Thornton noted that heavily promoted nuclear technologies such as small nuclear reactors still do not exist in commercial form, and coal power in Australia would be long gone before they could be delivered, if ever they could.”
Despite this reality, we are having a national debate about nuclear power. The Australian public are being confused and misled,” Thornton said.
”Investors know nuclear is not a commercially viable option for Australia and will never be realised here. But this debate is nevertheless deeply unhelpful for Australia’s international reputation as a safe place to invest, giving a perception that Australia’s energy policy remains deeply fractious and at risk of radical U-turns from one election to another.
”If we can’t have a sensible discussion about energy policy, then our problems as a nation go far beyond balancing our energy mix. We have suffered for over 15 years through the climate wars.

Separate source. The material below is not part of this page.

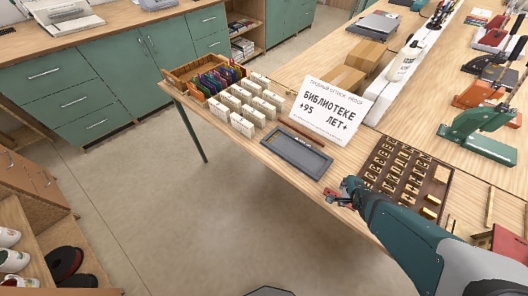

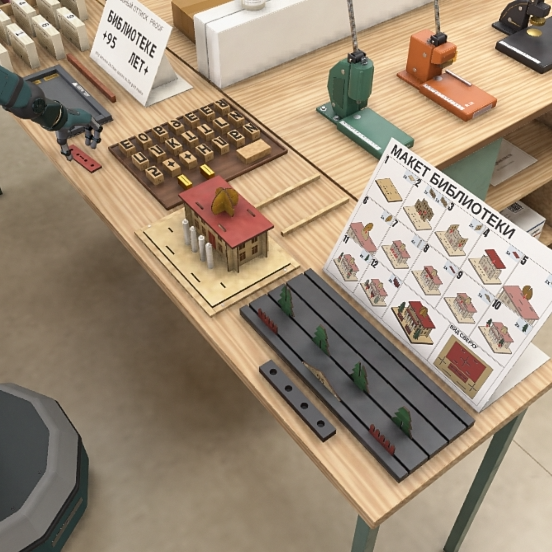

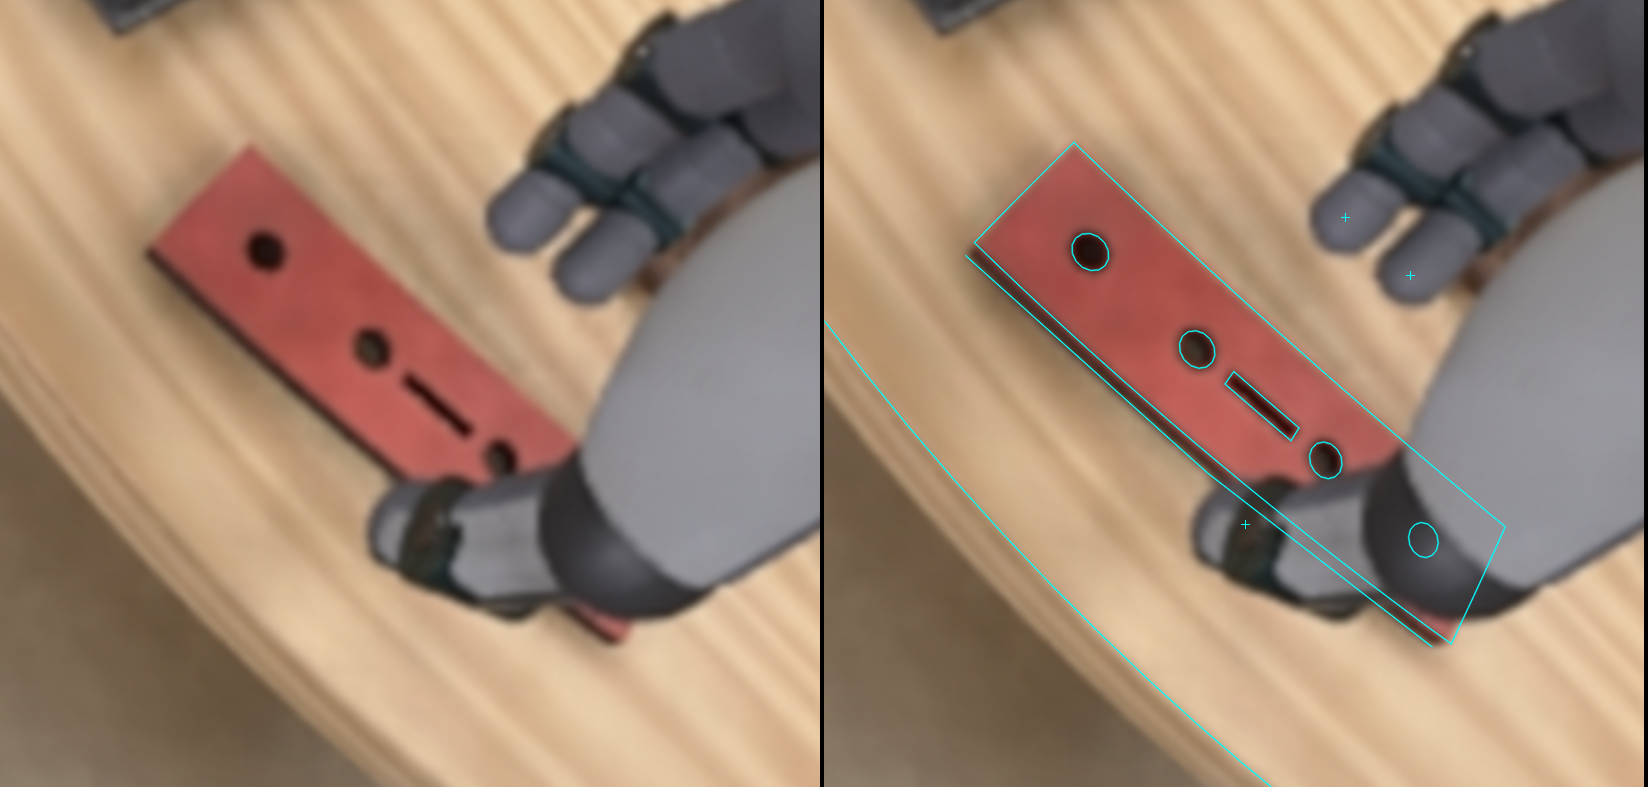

”These distractions and the inaction are why power prices are higher today and the energy transition is all the harder. It’s why we are playing catchup to reform our energy markets, fix and build out the grid, train the workforce, developing the standards and practices we should expect.”
Thornton said the rooftop solar market remained strong, and the battery storage market was also robust. “It’s the energy we need to charge these batteries that needs to happen much quicker,” he said.
Thornton said he hoped that the federal government’s Capacity Investment Scheme, which seeks 32 GW of new wind, solar and storage, will be one of the last “missing pieces” of the energy transition puzzle and help accelerate the rollout.
‘It needs to move quickly and deliver the investment confidence the market is seeking. If it works, we can expect a wave of large-scale renewable energy projects come forward,” he said.
“It’s doable, but it won’t be easy. “Thankfully we now have governments around the country, market bodies, industry and communities pulling in the same direction.”
But Thornton said that, given the disinformation around nuclear, the industry needed to work together to give confidence in the future of renewables.
“We need to recognise that change doesn’t always come easy. For some people it can create anxiety and uncertainty,” he said.
”They look for clarity, to people they trust. They want to understand lived experience and how new technology or projects in their community will impact their lives.”